Of the conversation during the banquet her Majesty wrote, "He talked to me of the time when he was 'in a school in the Grisons, a teacher merely,' receiving twenty pence a day, having to brush his own boots, and under the name of Chabot. What an eventful life his has been!" On the 9th there was an installation of a Knight of the Garter. Sir Theodore Martin reminds his readers, 'with regard to the ceremony, that it "must have been pregnant with suggestions to all present who remembered that the Order had been instituted by Edward III. after the battle of Cressy, and that its earliest knights were the Black Prince and his companions, whose prowess had been so fatal to France. "In the Throne-room, in a State chair, sat Queen Victoria, in the (blue velvet) mantle of the Order, its motto inscribed on a bracelet that encircled her arm; a diamond tiara on her head. The chair of State by her side was vacant. Round the table before her sat the knights-companions of the highest rank; on the steps of the throne behind the Queen's chair were seated the high civil ministers of the two sovereigns, and some officers of the French suite. At the opposite end of the room were the royal ladies (members of the royal family) and the two young Princes (the Duc de Montpensier and Prince Edward of Saxe-Weimar) visiting at the Castle…. The King, dressed in a uniform of dark blue and gold, was introduced by Prince Albert and the Duke of Cambridge, preceded by Garter King-at-Arms, the Queen and the knights all standing. The sovereign (Queen Victoria) in French announced the election. The declaration having been pronounced by the Chancellor of the Order, the new knight was invested by the Queen and Prince Albert with the Garter and the George, and received the accolade."
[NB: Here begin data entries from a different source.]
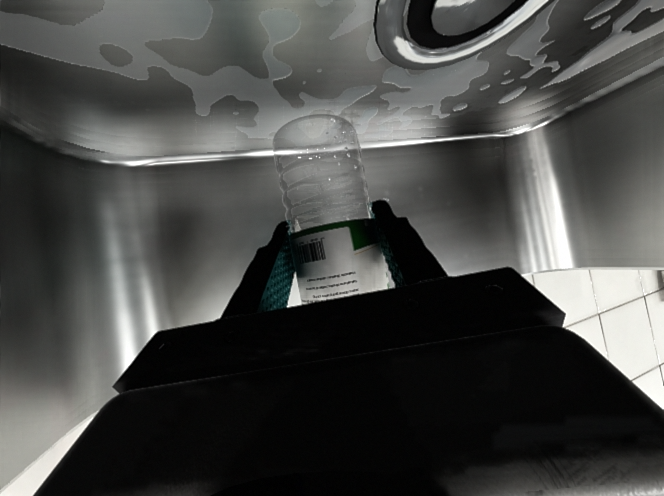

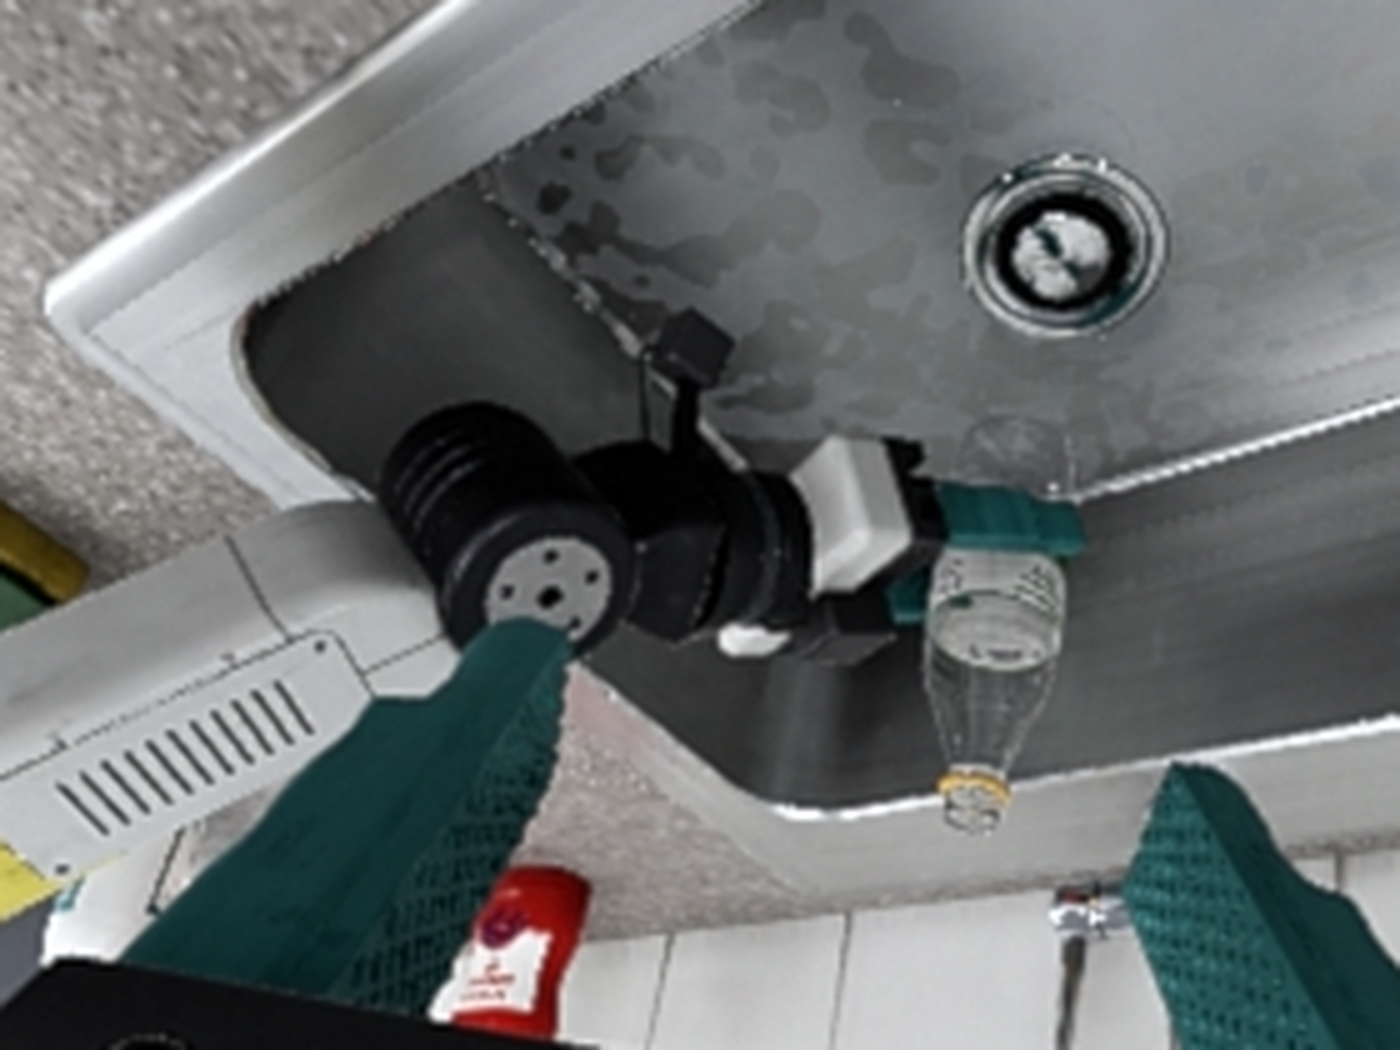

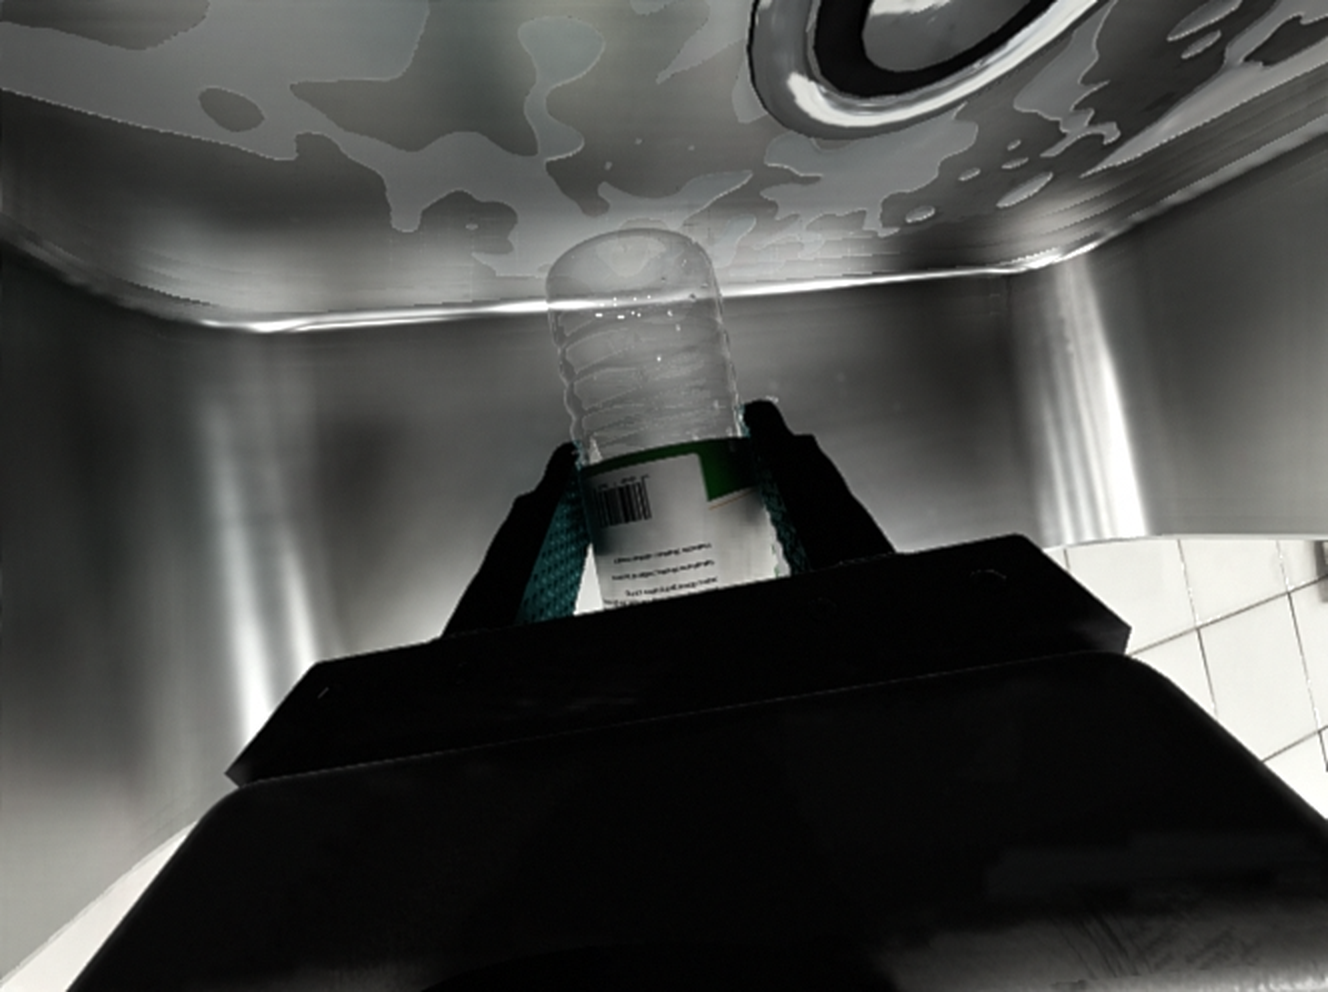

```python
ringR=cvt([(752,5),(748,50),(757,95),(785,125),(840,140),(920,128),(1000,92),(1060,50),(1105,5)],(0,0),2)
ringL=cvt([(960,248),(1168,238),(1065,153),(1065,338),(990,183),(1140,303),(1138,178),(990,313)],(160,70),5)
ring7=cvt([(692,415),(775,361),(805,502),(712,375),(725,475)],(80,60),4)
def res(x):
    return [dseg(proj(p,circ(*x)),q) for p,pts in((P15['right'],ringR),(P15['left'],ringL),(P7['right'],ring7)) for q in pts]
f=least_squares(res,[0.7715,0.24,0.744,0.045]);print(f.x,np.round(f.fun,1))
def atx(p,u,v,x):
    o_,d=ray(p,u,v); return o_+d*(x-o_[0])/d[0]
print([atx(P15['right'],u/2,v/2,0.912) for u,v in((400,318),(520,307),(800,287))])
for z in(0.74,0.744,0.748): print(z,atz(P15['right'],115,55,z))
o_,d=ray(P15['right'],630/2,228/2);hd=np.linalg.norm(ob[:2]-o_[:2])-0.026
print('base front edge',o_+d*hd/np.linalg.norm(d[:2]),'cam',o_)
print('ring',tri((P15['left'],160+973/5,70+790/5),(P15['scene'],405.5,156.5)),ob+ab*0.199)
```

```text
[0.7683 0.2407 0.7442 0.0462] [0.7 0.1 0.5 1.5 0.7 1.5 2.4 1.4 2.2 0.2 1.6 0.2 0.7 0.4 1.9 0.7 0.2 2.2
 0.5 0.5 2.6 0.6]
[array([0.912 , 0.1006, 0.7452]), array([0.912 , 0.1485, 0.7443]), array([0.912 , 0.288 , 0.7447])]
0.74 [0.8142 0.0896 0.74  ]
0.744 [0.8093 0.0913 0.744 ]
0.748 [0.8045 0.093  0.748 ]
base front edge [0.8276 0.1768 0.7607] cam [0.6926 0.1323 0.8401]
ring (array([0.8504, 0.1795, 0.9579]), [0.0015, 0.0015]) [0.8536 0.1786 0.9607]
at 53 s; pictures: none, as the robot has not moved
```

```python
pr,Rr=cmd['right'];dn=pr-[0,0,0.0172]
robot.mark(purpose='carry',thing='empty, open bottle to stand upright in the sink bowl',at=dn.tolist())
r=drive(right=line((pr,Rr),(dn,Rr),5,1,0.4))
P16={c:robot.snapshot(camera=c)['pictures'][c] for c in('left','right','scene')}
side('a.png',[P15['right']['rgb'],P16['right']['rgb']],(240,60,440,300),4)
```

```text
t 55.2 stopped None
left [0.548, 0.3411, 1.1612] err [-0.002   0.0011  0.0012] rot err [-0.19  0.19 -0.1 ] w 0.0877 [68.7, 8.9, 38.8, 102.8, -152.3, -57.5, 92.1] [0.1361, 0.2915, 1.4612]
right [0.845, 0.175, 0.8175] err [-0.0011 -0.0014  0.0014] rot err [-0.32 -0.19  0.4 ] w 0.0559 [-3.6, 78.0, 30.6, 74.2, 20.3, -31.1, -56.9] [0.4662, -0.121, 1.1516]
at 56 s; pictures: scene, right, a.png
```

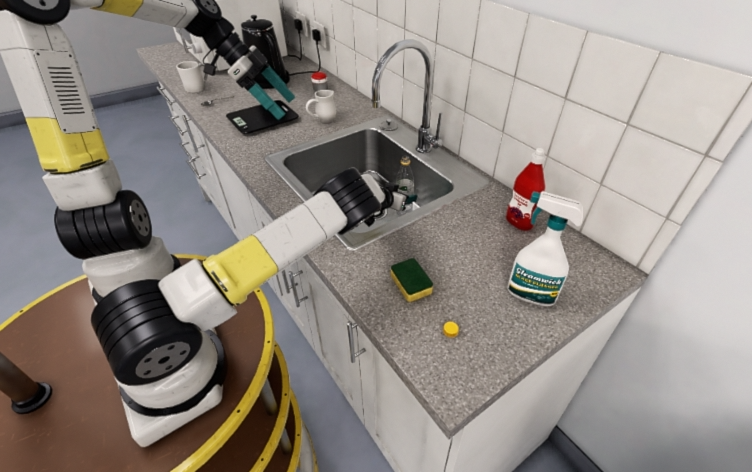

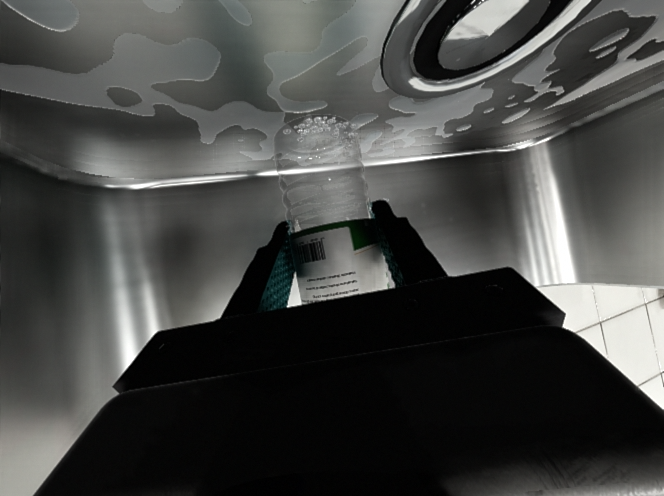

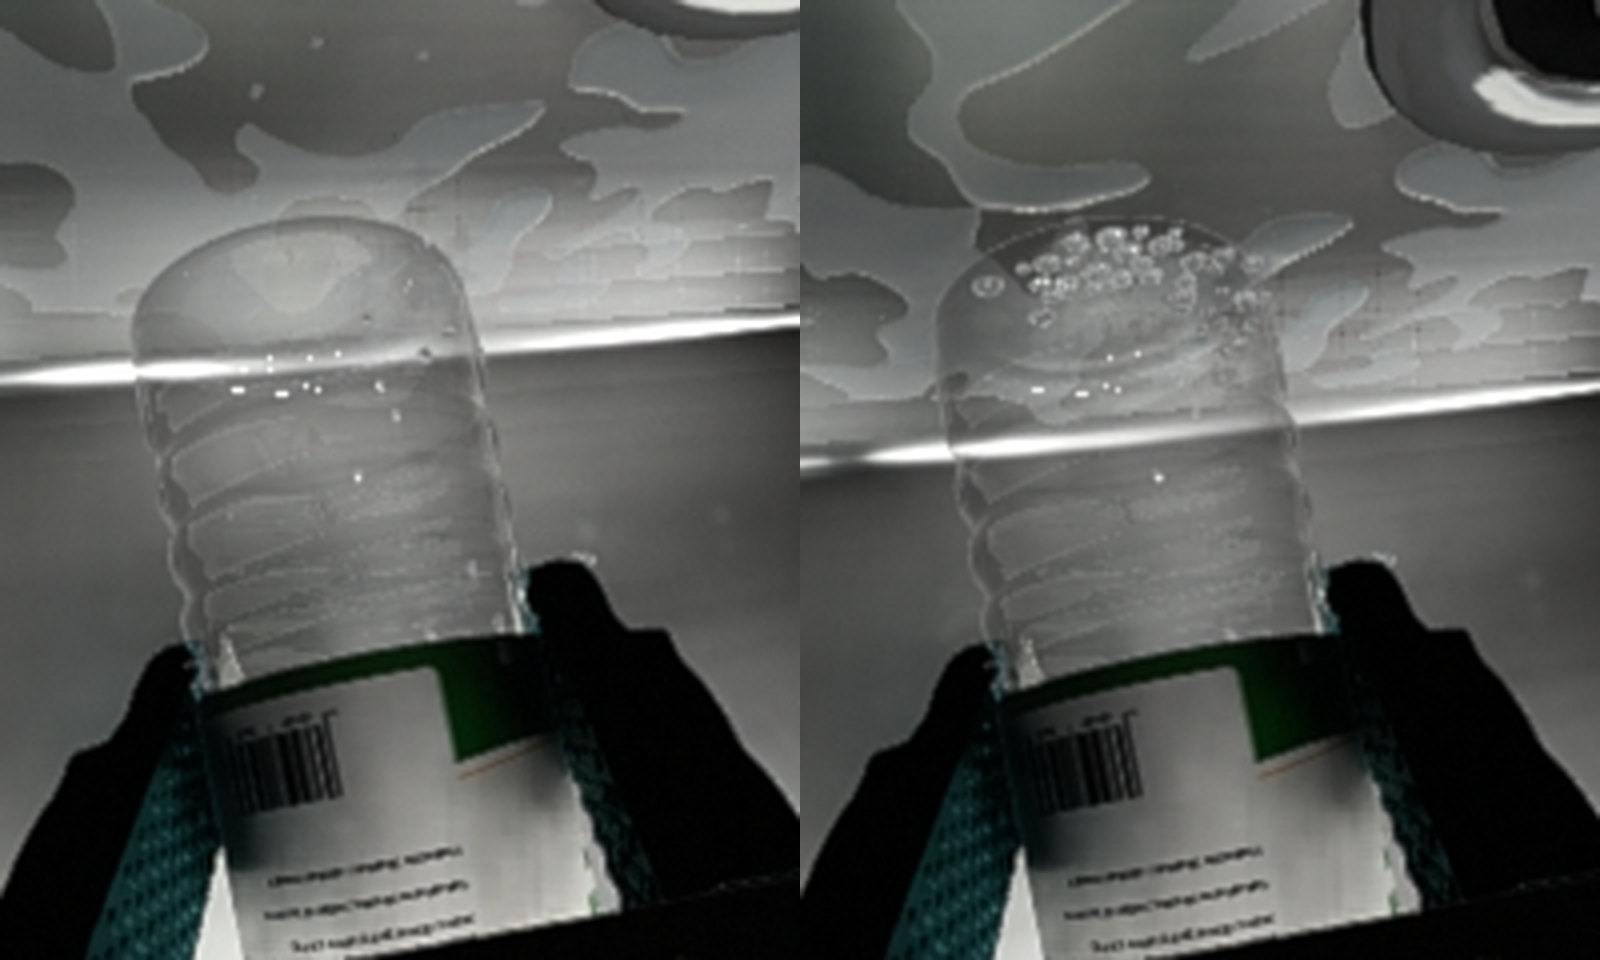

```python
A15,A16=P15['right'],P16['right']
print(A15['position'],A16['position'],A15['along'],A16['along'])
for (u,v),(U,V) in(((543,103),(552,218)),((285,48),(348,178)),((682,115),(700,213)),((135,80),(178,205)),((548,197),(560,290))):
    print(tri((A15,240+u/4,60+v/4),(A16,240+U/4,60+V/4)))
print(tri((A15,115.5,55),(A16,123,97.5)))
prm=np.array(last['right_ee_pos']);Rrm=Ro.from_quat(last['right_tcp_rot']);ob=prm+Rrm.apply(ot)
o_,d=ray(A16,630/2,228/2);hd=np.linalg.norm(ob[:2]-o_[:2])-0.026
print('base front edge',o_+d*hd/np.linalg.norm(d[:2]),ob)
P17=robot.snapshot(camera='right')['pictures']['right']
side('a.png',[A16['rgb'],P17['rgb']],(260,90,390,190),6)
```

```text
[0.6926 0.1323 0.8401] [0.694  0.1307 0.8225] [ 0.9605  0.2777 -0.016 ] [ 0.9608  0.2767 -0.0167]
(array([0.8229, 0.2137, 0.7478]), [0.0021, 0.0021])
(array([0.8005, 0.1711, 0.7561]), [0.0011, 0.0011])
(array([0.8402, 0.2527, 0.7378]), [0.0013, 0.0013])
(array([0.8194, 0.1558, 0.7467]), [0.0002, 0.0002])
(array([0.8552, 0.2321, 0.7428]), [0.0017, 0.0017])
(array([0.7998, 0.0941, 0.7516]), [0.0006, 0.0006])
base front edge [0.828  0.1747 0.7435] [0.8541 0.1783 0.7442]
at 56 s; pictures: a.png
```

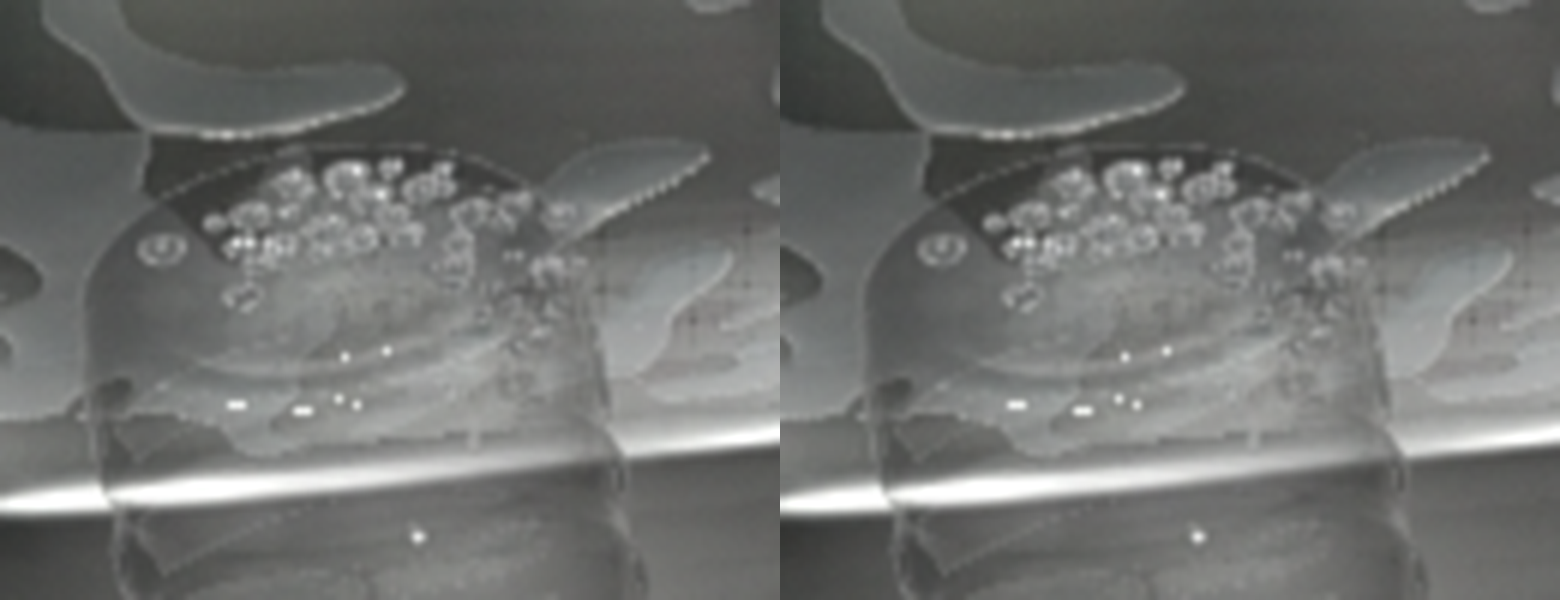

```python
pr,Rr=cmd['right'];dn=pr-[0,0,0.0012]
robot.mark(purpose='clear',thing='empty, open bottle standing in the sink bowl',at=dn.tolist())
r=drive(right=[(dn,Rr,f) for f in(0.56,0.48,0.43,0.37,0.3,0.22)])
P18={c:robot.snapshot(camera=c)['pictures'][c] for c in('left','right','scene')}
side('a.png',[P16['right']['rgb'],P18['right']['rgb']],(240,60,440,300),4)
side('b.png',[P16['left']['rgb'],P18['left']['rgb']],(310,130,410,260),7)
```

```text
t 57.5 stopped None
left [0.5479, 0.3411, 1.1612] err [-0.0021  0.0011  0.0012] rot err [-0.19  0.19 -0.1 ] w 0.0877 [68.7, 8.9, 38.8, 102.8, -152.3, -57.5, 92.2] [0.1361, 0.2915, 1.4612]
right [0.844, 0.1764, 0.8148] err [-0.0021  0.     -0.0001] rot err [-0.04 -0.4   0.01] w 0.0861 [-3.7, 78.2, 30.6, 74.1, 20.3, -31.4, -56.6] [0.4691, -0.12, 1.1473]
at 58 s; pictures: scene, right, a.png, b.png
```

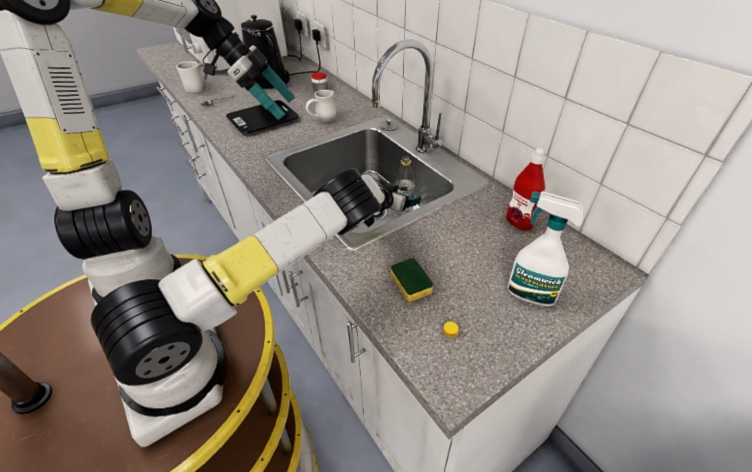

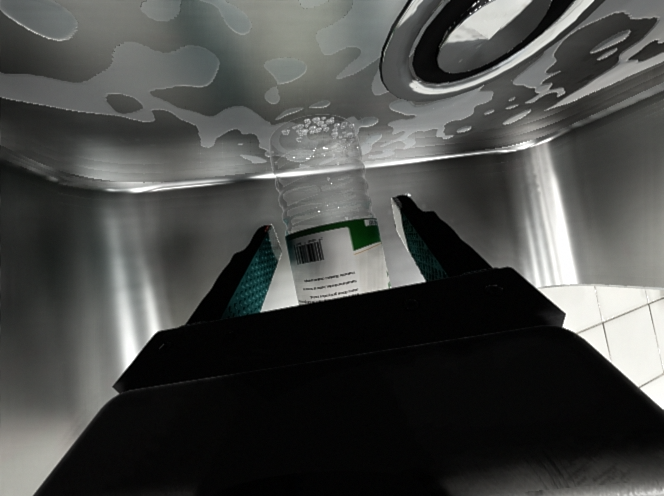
"Albert then placed the Garter round the King's leg," wrote the Queen. "I pulled it through while the admonition was being read, and the King said to me, 'I wish to kiss this hand,' which he did afterwards, and I embraced him."

"Taking the King's arm, her Majesty conducted him in state to his own apartments," the Annual Register ends its account of an interesting episode.

"At four o'clock we again went over to the King's room," wrote the Queen, "and I placed at his feet a large cup representing St. George and the dragon, with which he was very much pleased." That night there was a splendid banquet in St. George's Hall to commemorate the installment.